Our findings help distinguish harmless genetic variation from changes that may be associated with disease. At the same time, we seek to understand the biological mechanisms underlying disease and determine how specific DNA changes affect cell function and contribute to disease development. In cancer research, we also investigate how diseases evolve over time and how treatment affects tumour cells. For example, we study whether certain genetic changes provide cancer cells with an advantage in surviving therapy. These insights may contribute to the development of more accurate diagnostic tools and more effective treatment strategies.
We are among the leading European centres studying genetic changes in leukaemias and lymphomas. Our research has demonstrated, for example, how mutations in certain genes are linked to patient prognosis, and our findings have contributed to international diagnostic guidelines. We are also developing new approaches based on the analysis of tumour DNA from blood samples, making it possible to detect disease or relapse without the need for invasive procedures. In addition to cancer research, we created the first national genomic database covering all regions of the Czech Republic. This resource helps distinguish common genetic variation from changes that may be associated with disease.
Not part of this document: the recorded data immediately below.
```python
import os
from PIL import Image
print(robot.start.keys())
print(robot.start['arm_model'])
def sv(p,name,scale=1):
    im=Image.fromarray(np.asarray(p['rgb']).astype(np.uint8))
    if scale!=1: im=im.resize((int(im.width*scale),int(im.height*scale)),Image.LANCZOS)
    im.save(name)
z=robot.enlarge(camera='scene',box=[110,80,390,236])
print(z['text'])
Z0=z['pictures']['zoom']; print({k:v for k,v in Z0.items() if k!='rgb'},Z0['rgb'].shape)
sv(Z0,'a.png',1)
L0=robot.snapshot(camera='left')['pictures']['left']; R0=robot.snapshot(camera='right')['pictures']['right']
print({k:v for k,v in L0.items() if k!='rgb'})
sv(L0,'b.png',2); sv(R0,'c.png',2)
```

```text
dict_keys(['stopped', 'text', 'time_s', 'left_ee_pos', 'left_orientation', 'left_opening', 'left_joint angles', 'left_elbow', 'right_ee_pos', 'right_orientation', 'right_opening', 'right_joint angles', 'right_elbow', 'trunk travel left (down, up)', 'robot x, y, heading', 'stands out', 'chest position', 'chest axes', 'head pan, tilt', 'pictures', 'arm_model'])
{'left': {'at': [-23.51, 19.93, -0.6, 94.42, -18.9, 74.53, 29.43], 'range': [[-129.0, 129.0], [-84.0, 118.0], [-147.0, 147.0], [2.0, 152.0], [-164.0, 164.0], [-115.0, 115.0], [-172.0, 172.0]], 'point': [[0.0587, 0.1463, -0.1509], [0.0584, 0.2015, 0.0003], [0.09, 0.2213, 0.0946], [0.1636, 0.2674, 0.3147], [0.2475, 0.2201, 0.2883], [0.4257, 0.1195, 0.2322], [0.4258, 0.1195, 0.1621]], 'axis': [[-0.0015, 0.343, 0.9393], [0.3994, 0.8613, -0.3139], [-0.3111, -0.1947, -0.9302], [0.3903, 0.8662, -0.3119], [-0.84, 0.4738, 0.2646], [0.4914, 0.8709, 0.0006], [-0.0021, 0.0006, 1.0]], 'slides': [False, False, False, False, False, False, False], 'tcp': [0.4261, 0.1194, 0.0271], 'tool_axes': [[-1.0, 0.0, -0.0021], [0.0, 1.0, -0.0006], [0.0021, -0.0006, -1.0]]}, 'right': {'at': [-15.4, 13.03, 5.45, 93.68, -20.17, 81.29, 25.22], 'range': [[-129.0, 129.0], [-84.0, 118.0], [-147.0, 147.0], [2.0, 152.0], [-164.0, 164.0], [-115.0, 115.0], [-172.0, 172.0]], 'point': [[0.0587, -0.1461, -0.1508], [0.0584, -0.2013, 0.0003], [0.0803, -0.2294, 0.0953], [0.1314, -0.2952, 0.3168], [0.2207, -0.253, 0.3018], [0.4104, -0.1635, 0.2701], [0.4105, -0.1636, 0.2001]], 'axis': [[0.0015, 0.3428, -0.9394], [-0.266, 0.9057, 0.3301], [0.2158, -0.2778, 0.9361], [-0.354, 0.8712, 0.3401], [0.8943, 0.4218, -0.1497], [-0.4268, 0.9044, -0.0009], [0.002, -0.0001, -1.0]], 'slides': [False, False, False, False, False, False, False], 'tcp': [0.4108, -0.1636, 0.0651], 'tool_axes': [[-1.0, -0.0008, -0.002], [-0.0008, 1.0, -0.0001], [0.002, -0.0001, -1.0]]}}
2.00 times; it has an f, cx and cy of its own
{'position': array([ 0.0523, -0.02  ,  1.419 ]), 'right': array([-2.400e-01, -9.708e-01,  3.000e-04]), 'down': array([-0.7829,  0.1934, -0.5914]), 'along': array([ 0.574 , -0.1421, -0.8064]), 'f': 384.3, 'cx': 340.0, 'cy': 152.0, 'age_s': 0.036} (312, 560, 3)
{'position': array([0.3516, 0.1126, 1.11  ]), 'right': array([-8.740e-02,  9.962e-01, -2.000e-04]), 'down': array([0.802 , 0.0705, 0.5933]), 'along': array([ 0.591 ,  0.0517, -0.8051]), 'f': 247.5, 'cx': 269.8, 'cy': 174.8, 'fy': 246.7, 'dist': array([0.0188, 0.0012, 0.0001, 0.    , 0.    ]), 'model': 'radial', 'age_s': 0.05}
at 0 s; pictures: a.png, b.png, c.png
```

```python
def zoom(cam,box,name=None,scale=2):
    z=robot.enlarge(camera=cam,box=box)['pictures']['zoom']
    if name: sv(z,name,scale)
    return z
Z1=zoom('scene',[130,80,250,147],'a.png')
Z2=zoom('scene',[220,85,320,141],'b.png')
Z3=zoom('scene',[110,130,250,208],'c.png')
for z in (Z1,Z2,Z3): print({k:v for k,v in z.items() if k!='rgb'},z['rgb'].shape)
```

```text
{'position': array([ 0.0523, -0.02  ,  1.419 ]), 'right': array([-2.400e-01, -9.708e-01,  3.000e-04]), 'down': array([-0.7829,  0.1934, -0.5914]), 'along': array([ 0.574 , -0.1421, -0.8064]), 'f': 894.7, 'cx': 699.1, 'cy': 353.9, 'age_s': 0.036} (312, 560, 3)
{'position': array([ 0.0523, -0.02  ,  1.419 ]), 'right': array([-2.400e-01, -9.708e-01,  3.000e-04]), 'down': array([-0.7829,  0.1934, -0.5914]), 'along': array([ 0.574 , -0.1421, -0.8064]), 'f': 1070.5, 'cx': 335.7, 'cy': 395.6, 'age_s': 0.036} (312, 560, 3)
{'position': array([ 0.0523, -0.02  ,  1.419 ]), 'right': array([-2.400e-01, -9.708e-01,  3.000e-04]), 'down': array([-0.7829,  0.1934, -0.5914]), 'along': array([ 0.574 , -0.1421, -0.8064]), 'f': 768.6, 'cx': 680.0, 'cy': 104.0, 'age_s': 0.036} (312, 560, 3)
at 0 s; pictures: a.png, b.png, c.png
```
We study how diseases evolve over time and how their genetic profiles change. For example, we investigate why some cancers return after treatment and how different populations of cells compete with one another. We also participate in projects that connect genomic data across Europe. This allows us to compare genetic variation between populations and explore what is characteristic of the Czech population. Alongside our laboratory work, we analyse large-scale genetic datasets from thousands of individuals participating in research projects. We aim to translate these findings into tools that can support physicians in diagnostics and patient care.